Sedangkan Saturn tertawa lepas sambil memegang perutnya.


“Hei, hei, bukankah kalian berdua yang mengajaknya bergabung kenapa justru kalian yang terkejut?” ujar Saturn kepada Venus dan Mercurius.


“Aku tidak menyangka kau bernama Leo Avalon... Ghost? Neptune?” Mercurius menatap Leo sangat tajam dan masih tidak percaya.


“Latar belakang anggota Galaxy memang tidak pernah membosankan. Kita memiliki empat pewaris tahta kerajaan disini.” Venus menghela nafas dan memijat keningnya dengan perasaan yang tidak percaya.


Kemudian Leo berjalan menuju sebuah gambar peta yang ada diruangan tersebut sambil berkata, “Malaikat tidak akan bisa menghukum kekejian Iblis! Begitu juga dengan manusia yang tidak bisa menghukum kekejian Malaikat! Aku akan menghancurkan semuanya! Semua yang menghalangiku!”


Saturn, Venus dan Mercurius kagum dengan Leo yang terlihat tegar dan kuat tidak menunjukkan kelemahannya sedikitpun. Bahkan ucapan Leo sangat jelas namun perasaan hampa dan kasihan kepada Leo membuat ketiganya memahami jika Leo adalah orang yang sangat rapuh.

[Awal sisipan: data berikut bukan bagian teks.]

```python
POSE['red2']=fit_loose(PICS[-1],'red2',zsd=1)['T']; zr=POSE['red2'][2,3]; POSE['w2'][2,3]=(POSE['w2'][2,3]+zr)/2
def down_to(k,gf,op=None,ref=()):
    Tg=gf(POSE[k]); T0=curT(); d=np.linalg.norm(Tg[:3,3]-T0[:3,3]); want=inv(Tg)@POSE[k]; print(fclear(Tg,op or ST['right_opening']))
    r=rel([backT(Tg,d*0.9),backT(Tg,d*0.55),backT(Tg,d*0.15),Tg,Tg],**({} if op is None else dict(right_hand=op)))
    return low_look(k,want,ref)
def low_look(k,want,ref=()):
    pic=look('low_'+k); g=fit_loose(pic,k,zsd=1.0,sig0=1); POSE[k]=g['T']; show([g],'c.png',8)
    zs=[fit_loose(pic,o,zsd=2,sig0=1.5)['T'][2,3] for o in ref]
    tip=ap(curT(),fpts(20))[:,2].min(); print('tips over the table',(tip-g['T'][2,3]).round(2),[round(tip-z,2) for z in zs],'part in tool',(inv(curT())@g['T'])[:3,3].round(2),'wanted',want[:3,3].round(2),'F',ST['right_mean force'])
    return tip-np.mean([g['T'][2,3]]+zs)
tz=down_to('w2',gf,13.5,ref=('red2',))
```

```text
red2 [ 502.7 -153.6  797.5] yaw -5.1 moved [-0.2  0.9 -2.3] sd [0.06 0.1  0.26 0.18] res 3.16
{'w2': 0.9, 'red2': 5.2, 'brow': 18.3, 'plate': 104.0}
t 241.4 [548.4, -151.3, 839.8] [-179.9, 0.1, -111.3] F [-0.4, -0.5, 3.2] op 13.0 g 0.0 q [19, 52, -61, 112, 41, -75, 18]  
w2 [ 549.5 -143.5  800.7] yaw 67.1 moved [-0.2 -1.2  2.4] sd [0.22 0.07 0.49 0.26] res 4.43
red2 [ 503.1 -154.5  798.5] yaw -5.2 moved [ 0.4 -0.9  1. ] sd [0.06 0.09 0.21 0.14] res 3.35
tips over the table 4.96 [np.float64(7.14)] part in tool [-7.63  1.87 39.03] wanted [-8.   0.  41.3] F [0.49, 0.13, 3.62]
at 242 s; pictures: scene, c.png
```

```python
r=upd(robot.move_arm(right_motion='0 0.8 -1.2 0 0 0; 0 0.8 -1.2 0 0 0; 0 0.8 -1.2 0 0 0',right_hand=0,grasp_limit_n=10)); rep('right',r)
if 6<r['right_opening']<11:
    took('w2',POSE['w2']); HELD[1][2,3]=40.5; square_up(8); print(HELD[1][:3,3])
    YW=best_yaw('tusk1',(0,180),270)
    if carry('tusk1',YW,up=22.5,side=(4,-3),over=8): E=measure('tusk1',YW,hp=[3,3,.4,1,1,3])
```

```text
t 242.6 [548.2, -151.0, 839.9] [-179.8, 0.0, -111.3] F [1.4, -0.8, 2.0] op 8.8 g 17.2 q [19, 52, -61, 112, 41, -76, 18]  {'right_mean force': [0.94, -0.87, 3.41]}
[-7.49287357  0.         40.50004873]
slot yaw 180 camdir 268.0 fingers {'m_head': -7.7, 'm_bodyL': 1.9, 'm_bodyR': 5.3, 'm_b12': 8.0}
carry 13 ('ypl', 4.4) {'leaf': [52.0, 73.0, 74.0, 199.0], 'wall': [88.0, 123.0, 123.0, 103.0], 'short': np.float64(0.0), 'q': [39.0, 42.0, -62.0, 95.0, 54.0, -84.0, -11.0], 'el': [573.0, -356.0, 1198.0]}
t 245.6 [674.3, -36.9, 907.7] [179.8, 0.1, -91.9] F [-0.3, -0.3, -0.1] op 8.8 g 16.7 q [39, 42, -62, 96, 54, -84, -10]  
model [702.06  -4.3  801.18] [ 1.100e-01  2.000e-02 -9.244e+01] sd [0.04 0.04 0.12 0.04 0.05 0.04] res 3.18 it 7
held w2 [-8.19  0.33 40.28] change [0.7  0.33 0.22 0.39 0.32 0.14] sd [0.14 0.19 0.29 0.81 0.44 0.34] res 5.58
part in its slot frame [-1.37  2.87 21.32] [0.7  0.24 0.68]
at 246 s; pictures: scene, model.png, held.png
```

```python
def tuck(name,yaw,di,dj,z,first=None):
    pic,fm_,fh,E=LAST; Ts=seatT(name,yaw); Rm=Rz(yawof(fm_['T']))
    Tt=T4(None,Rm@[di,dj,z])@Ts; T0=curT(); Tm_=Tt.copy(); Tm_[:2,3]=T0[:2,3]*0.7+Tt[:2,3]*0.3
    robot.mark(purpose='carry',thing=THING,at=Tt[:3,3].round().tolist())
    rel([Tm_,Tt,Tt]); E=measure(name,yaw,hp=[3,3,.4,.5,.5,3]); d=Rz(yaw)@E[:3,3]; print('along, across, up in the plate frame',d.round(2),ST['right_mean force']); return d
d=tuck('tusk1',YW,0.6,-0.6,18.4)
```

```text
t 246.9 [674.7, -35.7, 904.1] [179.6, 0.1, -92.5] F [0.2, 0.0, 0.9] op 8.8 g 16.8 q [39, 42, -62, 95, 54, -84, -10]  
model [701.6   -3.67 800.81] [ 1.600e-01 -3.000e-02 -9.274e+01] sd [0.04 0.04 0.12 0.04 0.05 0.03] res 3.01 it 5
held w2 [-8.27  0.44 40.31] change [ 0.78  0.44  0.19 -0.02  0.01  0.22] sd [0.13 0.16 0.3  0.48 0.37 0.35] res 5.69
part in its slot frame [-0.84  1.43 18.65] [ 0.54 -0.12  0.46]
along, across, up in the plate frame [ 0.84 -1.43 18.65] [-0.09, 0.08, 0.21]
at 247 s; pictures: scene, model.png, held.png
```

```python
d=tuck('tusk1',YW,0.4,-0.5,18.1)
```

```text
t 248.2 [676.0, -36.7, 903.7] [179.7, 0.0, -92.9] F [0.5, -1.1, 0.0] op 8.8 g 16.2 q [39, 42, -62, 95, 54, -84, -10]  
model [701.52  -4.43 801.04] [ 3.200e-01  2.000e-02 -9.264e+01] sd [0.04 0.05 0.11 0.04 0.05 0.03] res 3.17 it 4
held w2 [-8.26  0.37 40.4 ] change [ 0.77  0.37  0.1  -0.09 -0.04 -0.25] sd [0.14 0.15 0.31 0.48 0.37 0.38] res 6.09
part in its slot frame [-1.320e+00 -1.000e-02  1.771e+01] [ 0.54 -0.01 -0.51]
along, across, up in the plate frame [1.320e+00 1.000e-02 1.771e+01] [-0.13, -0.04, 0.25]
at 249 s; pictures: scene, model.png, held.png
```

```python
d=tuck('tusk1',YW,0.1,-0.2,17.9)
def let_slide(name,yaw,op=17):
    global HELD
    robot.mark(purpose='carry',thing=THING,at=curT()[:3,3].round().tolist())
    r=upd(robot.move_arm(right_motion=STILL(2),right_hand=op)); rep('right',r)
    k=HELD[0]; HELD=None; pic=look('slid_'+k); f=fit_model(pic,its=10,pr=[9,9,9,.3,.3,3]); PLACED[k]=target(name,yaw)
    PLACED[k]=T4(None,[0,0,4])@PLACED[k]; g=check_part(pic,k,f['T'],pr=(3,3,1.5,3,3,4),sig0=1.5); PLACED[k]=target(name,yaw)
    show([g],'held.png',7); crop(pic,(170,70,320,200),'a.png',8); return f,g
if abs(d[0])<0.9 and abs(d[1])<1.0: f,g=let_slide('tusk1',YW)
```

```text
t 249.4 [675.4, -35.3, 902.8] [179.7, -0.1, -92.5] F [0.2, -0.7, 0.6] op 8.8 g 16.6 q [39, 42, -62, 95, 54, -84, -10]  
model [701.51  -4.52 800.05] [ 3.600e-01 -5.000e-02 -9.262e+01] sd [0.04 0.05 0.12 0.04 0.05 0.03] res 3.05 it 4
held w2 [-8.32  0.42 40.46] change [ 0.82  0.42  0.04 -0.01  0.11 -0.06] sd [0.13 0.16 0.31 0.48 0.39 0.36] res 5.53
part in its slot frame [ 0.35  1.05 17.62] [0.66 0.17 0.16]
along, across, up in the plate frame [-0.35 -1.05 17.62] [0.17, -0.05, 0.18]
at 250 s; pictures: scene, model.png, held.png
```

Saturn langsung merangkul Leo dan mengajaknya untuk mengadakan pesta penyambutan kedalam Galaxy malam ini.


“Malam ini kita lupakan sejenak masalah kita. Lebih baik kita makan dan minum-minum bukan Venus?” ajak Saturn.


Venus mengangguk dan segera menoleh kearah Mercurius yang terdiam.


“Mercurius, cepat kau panggil pelayan penginapan untuk menyiapkan semuanya!” Venus menyuruh dan membuat Mercurius menggaruk kepalanya karena sebenarnya tidak ingin.


Namun Mercurius mengerti maksud Saturn dan Venus yang berniat menyambut hangat Leo sehingga dia segera melaksanakan perintah Venus kepada dirinya.


Sedangkan Leo keheranan dan malah mengatakan hal yang tidak pantas.


“Lepas semua topeng kalian! Aku membenci ini!” ujar Leo kepada Saturn, Venus dan Mercurius.


“Apa maksudmu Leo?” Venus menanyakan maksud ucapan Leo barusan.


“Apa maksud kalian melakukan semua ini?! Kita sedang berperang! Ini bukanlah sebuah candaan! Mengadakan pesta di situasi seperti ini apa kalian gila?!” ujar Leo dengan penuh emosi.


Venus hanya tersenyum sedangkan Saturn menghela nafas sebelum memberikan penjelasan kepada Leo.


“Dengar Leo... Kita tidak tahu apa yang terjadi kedepannya. Bisa saja aku atau salah satu diantara kita mati saat kita menjalankan rencana. Anggap saja semua ini untuk menenangkan pikiran kita di tengah ketegangan dan tekanan. Aku hanya ingin menikmati makan malam bersama teman-temanku sebelum kita bertempur.”


Penjelasan Saturn membuat Leo diam. Remaja itu mengira orang yang ada di Galaxy sama seperti orang-orang yang dia temui dikehidupan lamanya.


Malam itu Leo menikmati hidangan yang disajikan pelayan Penginapan Chevro sebelum membahas rencana untuk membunuh Raja Marcus Floral dan menghentikan rencana John Flamingo yang ingin mempersembahkan nyawa penduduk Kerajaan Floral kepada Kazan.


Setelah selesai membahas rencana penyerangan, Leo berdiam dalam kamar yang disediakan dan membaringkan tubuhnya. Lalu dia menatap dinding sambil menggigit bibir bawahnya hingga berdarah dengan kedua tangan yang mengepal erat sampai kuku-kuku jari tangannya menembus kulit.


“Banyak hal yang tidak aku sangka muncul begitu saja dikehidupan kali ini...” Leo memejamkan matanya dan mengingat dengan jelas penderitaannya dikehidupan lama dan kenangan memilukan pemilik tubuh sebelumnya dikehidupan ini.